Best Practices for StatefulSets
- Use ReadWriteOnce Volumes: For applications that need dedicated storage.
- Enable PodDisruptionBudgets (PDBs): Protect against voluntary disruptions.
- Design for Failover: Test how the application handles Pod failures.
- Monitor Performance: Use tools like Prometheus and Grafana.
- Avoid Overprovisioning: Match PVC requests to storage needs.

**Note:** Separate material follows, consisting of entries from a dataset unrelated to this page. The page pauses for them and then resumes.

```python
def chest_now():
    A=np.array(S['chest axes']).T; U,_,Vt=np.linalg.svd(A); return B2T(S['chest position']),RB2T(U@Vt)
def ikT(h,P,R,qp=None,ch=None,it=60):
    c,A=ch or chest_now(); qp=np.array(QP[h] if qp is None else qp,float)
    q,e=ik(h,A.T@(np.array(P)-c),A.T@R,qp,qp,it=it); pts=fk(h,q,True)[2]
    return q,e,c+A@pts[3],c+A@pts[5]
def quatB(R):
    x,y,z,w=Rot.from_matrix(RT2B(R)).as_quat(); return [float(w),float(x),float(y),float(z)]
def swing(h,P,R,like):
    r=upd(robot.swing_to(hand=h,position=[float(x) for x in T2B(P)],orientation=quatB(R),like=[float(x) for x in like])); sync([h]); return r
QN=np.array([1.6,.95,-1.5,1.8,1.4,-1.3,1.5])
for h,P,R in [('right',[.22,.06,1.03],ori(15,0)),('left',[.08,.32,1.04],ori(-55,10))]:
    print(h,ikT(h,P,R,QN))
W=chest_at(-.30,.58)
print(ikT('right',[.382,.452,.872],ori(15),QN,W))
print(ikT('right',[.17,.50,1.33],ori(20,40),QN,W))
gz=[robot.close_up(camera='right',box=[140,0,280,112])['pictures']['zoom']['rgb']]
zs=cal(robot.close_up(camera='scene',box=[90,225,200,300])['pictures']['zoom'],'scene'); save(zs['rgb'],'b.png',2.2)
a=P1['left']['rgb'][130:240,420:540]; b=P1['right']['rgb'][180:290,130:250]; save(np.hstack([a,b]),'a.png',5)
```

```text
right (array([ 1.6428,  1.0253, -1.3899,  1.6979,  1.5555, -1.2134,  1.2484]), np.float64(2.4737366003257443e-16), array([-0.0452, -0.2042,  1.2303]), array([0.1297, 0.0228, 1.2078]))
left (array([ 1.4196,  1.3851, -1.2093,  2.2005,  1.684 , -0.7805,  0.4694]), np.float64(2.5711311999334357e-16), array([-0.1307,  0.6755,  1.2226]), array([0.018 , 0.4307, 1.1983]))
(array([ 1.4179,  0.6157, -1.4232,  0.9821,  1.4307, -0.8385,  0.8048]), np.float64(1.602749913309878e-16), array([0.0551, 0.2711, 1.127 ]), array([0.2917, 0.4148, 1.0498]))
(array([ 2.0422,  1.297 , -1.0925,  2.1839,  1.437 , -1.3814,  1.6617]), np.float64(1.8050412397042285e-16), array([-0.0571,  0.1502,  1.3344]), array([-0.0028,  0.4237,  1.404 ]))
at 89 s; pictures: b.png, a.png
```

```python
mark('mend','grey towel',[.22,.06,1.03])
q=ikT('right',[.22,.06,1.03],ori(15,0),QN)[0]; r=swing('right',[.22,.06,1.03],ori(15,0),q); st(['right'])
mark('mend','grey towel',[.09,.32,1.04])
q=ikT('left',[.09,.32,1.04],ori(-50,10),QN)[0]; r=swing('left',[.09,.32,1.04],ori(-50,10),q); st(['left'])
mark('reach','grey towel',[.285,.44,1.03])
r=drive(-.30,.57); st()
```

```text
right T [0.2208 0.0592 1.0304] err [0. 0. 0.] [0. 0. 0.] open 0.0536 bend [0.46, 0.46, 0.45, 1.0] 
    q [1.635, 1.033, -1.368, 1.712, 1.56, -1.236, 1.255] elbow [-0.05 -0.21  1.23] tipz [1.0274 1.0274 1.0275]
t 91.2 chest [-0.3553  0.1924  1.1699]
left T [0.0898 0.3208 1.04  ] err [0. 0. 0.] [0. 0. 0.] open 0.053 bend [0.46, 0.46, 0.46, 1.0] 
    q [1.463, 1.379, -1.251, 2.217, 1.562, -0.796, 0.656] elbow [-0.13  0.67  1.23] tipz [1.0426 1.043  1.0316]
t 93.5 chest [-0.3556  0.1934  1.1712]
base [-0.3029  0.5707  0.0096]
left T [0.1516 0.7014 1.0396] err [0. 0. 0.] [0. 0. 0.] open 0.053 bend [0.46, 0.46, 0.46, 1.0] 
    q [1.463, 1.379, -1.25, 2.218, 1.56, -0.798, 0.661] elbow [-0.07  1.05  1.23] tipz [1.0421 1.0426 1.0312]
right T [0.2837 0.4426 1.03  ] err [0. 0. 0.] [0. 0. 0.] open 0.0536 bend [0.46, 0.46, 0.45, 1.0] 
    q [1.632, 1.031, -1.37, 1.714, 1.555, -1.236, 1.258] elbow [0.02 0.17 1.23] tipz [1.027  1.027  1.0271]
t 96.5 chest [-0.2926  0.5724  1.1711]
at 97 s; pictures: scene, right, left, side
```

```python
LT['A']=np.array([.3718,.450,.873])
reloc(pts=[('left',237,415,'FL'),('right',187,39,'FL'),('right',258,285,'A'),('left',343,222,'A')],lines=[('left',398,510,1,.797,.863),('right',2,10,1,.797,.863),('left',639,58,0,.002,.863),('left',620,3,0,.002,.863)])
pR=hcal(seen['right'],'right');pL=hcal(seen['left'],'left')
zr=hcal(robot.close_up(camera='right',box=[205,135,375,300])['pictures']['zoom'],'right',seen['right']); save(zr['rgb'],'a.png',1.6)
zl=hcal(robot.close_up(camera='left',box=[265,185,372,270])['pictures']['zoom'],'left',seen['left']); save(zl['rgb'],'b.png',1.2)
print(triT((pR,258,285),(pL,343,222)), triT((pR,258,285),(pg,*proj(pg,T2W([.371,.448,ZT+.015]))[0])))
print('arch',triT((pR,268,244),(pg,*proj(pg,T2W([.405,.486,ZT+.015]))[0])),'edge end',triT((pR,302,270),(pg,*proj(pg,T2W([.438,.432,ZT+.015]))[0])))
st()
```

Production Example: Deploying a Stateful Database
Scenario
Deploy a MySQL database using StatefulSets.
1. Create a Headless Service for MySQL:
apiVersion: v1
kind: Service
metadata:
name: mysql
spec:
clusterIP: None
selector:
app: mysql
2. Create a MySQL StatefulSet:
apiVersion: apps/v1
kind: StatefulSet
metadata:
name: mysql
spec:
serviceName: mysql
replicas: 3
selector:
matchLabels:
app: mysql
template:
metadata:
labels:
app: mysql
spec:
containers:
- name: mysql
image: mysql:5.7
env:
- name: MYSQL_ROOT_PASSWORD
value: "rootpassword"
ports:
- containerPort: 3306
volumeMounts:
- name: mysql-data
mountPath: /var/lib/mysql
volumeClaimTemplates:
- metadata:
name: mysql-data
spec:
accessModes: ["ReadWriteOnce"]
resources:
requests:
storage: 5Gi
3. Apply and Test:
kubectl apply -f mysql-statefulset.yaml
Verify Pods:
kubectl get pods -l app=mysql
Test MySQL connection:
kubectl exec -it mysql-0 -- mysql -u root -p
Conclusion
In this chapter, you learned:
- How to use StatefulSets for managing stateful workloads.
- How to scale and update StatefulSets.
- Best practices for deploying stateful applications in Kubernetes.